Let's use a hypothetical example to understand why. Assume that when you are in the full overhead squat position, the measurement from the floor to the bar is six inches (What? I'm imagining you as a Smurf).

 

Now let's imagine that you are ultra-powerful one day - like Dave was - and you explode a PR attempt (heavy!) up to seven inches? Because you listen well, and learned to dive to the bottom when the bar hits your hip, you beat the bar to the bottom and the bar ends up a full inch above your outstretched hands.

 

This results in a CRASH!

 

It doesn't take a full inch of difference to cause a major crash with heavy weights.

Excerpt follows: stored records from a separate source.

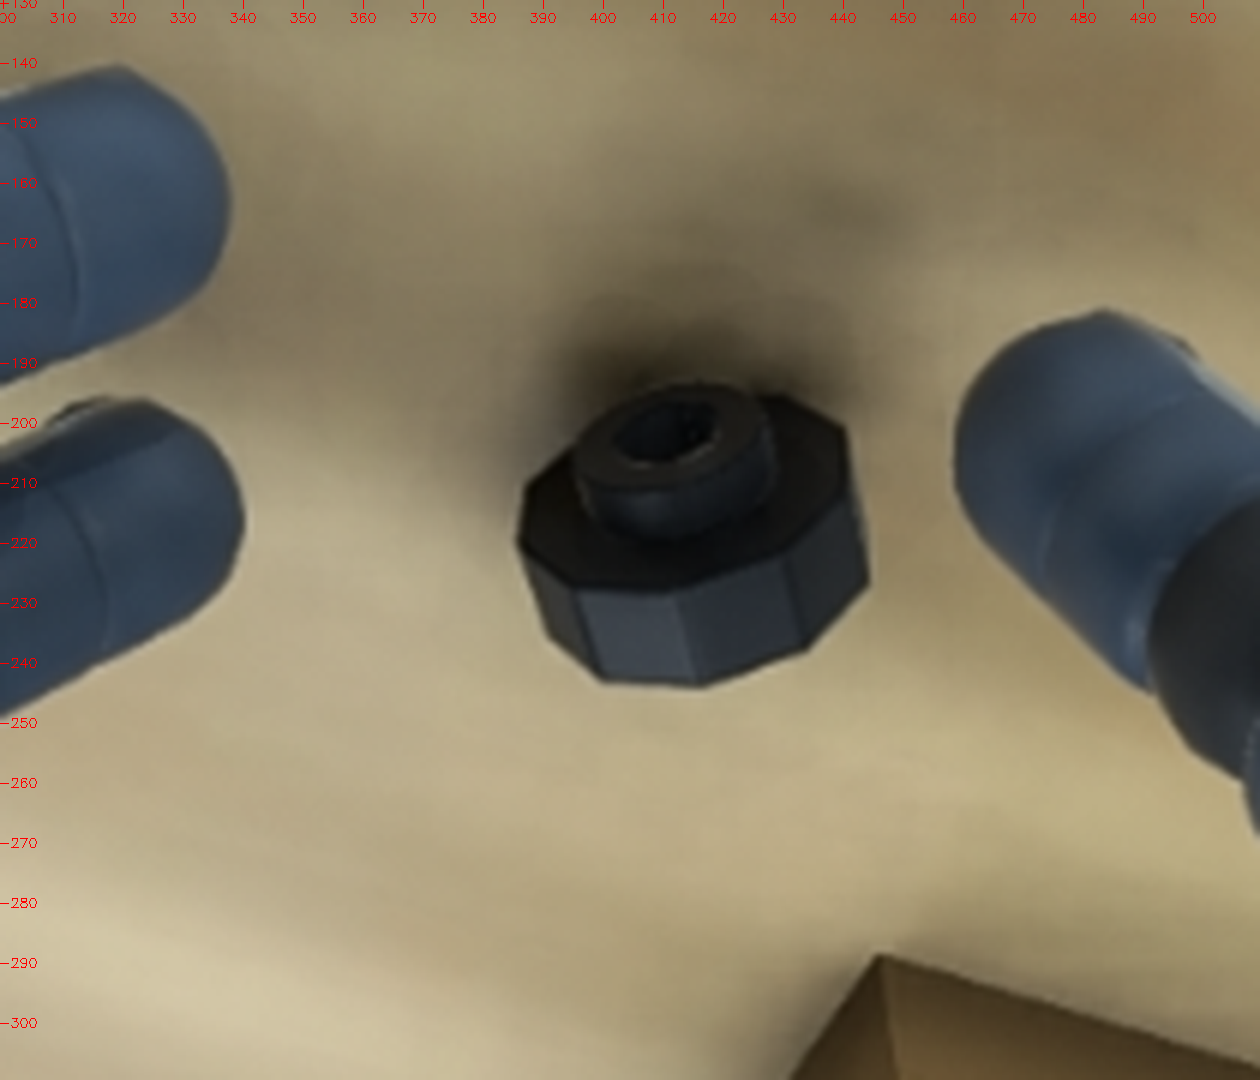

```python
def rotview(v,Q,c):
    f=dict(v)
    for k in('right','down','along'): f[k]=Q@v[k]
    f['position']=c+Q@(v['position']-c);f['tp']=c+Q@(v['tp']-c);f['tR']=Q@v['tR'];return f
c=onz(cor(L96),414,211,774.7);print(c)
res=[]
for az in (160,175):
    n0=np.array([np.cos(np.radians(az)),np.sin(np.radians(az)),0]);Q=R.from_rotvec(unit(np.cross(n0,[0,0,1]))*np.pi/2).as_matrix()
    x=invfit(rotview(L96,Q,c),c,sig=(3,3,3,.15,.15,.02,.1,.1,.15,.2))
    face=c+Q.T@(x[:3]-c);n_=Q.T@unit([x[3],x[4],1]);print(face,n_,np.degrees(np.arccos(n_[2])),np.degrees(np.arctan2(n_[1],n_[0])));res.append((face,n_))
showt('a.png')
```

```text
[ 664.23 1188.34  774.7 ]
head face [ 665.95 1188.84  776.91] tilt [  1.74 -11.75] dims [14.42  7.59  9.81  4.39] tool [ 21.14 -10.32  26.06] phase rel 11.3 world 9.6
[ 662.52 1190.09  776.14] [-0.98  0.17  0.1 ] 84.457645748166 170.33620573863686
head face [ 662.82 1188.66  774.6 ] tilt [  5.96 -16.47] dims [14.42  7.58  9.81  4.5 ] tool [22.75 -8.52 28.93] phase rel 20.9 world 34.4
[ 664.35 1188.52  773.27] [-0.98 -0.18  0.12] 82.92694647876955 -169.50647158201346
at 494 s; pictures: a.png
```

If you are anything less than dinosaur ready - super locked! - then you are risking the bar landing on your head.

 

The fix is to catch the bar where it lands. Almost every lift you ever take will put the bar somewhere between a tall power snatch and a full overhead squat. It will be in the large gray area in-between. Your goal is to get very good at learning exactly where the bar is going and meeting the bar there exactly.

 

olympic weightlifting, weightlifting, olympic lifting, strength trainingYou do this by pulling yourself under the bar, rather than simply diving down to rock bottom on every attempt. When the bar hits your hips, you start to pull yourself down as fast as possible. This puts you in control of the bar at all times. There should NEVER be a time when the bar and you are not in sync.

 

Control the bar; don't let it control you.

 

Hit the hip. Pull yourself down. Lockout. Save your head…and watch out for dinosaurs.